= Jill Adams (artist) =

South African artist

Jill Adams (29 October 1932 - 28 July 2016) was a South African artist. She has specialised in natural history illustrations. She was born in Durban in 1932, but lived for part of her life in Kimberley, where, on the staff of the McGregor Museum, she worked in close association with leading biologist, Dr Richard Liversidge. Adams died on 28 July 2016 in Somerset West.

==Notable work==

===Flowering Plants===
Adams worked from 1974 to 1983 in the art department at the McGregor Museum in Kimberley. During this period she published her illustrated Flowering Plants of the Northern Cape (1976)

She subsequently achieved public renown for her paintings of Aloes.

===The birds around us===
Adams subsequently collaborated with ornithologist Richard Liversidge making their book, The birds around us: birds of the Southern African region (1990). Liversidge points out in a note "To the reader" that "this is certainly the first book on Southern African birds which has attempted to illustrate all the more common species in flight. Often a bird in flight is all that you will see." This work resulted in new observations being made with respect the Hoopoe where male and female have different flight patterns, with indications that a reclassification might need to be made for Hoopoes into "more than their present number of species."

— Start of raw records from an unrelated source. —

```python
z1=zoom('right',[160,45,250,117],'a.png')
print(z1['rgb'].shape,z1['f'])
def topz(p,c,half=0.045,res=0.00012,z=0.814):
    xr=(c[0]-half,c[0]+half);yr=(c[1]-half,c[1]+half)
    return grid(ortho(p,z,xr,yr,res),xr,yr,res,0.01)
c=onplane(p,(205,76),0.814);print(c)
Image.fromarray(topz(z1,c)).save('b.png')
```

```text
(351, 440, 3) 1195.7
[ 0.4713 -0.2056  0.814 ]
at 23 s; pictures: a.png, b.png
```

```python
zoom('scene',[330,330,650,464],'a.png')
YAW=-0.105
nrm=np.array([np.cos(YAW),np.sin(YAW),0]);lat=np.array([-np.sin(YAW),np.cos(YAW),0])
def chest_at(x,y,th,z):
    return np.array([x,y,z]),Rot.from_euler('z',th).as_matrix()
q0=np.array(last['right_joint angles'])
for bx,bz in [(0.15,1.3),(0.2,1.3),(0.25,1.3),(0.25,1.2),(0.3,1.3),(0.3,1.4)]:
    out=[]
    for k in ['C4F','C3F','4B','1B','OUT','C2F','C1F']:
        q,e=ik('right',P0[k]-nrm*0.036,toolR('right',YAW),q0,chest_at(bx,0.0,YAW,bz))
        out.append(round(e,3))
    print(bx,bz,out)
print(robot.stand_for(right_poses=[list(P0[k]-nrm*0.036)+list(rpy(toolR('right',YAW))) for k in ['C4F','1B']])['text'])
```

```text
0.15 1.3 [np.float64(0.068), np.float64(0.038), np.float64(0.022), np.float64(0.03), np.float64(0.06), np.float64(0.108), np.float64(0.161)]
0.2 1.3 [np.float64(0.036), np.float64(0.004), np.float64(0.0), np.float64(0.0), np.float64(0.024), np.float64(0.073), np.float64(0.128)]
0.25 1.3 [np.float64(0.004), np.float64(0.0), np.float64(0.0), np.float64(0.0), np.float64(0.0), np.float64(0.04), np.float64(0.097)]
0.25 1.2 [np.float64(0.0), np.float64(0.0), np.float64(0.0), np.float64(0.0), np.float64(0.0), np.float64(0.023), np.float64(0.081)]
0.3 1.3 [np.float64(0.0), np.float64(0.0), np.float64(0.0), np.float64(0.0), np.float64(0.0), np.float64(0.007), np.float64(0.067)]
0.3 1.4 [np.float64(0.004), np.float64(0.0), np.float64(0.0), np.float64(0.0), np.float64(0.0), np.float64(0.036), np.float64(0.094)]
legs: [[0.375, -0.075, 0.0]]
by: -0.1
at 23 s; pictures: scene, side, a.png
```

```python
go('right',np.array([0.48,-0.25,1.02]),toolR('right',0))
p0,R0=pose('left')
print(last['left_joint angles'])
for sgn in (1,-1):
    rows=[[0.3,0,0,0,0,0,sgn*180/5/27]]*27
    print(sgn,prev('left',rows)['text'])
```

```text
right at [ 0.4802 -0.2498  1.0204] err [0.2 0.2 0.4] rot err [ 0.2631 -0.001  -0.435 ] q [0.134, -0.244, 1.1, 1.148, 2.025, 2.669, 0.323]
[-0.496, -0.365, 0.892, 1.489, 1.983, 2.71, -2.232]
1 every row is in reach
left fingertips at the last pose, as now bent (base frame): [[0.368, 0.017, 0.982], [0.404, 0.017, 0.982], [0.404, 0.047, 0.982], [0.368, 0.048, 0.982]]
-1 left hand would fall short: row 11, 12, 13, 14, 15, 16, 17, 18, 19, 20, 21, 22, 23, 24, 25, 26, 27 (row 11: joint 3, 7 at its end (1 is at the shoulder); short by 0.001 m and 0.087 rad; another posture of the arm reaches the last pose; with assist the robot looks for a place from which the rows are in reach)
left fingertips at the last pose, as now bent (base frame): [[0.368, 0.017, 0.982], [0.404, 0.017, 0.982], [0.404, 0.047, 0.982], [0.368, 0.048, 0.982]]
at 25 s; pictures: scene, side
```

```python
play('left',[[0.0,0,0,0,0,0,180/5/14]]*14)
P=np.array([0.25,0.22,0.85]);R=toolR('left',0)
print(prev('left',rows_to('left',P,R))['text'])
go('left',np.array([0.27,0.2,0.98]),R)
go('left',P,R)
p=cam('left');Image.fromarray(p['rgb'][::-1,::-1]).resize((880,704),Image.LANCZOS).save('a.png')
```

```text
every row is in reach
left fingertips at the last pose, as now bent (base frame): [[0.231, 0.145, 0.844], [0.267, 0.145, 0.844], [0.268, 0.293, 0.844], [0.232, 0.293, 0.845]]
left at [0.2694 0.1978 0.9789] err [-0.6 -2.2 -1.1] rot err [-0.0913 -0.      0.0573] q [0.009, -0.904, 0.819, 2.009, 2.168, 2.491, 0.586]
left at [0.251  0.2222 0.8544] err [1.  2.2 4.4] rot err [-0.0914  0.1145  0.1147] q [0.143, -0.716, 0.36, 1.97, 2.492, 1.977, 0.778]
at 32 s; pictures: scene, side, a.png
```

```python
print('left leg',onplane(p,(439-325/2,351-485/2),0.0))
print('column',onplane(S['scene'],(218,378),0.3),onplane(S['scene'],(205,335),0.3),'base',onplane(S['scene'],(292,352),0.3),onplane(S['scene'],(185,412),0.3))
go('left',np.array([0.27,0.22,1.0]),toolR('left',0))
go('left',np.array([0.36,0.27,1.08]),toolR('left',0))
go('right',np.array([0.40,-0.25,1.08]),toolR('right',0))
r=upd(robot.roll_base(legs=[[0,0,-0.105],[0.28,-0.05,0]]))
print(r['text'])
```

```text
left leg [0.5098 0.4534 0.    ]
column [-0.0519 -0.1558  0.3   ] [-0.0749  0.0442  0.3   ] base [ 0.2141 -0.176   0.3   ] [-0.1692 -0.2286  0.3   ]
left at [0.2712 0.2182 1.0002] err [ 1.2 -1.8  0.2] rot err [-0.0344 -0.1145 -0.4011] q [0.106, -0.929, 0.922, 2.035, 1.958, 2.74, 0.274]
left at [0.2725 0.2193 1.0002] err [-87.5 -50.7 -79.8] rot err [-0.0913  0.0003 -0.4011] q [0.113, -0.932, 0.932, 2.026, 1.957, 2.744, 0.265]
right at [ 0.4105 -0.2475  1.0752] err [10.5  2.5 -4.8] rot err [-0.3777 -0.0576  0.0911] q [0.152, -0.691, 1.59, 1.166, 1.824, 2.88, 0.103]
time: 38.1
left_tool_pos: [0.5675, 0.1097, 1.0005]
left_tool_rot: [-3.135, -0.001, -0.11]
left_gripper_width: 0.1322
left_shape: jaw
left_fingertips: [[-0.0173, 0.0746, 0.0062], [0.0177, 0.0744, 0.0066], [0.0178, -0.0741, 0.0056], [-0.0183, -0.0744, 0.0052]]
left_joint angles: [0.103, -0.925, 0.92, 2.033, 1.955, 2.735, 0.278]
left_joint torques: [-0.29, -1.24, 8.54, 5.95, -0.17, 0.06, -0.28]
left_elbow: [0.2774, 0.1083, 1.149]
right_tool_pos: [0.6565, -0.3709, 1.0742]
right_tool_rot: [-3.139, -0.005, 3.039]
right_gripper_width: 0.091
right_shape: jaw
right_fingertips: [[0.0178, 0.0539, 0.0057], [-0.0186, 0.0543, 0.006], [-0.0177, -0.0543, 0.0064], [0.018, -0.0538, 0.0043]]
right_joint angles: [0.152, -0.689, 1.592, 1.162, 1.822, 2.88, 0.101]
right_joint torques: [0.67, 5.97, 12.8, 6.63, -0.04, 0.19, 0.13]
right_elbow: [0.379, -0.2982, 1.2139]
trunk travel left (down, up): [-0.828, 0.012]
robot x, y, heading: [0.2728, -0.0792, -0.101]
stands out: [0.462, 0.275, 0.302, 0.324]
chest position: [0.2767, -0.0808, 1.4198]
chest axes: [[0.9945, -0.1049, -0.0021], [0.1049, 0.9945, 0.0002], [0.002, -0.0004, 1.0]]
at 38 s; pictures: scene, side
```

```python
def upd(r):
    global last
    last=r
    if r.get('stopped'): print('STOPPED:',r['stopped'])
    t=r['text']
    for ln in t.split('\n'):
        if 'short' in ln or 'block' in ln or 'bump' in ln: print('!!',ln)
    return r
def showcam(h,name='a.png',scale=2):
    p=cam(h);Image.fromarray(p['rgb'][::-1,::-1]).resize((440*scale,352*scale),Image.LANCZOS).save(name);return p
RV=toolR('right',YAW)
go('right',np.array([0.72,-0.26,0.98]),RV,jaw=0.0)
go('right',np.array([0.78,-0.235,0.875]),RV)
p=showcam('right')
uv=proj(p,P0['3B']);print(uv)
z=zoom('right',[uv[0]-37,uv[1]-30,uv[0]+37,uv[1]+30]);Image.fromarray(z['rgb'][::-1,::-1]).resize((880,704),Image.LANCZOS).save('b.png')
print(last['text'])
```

The illustrations produced for The birds around us have been described as "the product of her outstanding draughtsmanship, coupled with a keen sense of observation and knowledge of the "natural pose" of birds." In order to keep the collection in the Northern Cape, the original paintings were purchased by the Gant family and donated to the McGregor Museum in 1991.

==Other works==
Earlier, in 1983, Adams was commissioned by Heritage Porcelain to contribute to a series of six plates in a Collectors' edition, Best loved birds of Southern Africa to mark the centenary of the birth of Austin Roberts, South African ornithologist (1883–1948). The series includes the Cape Robin, Cossyphya caffra.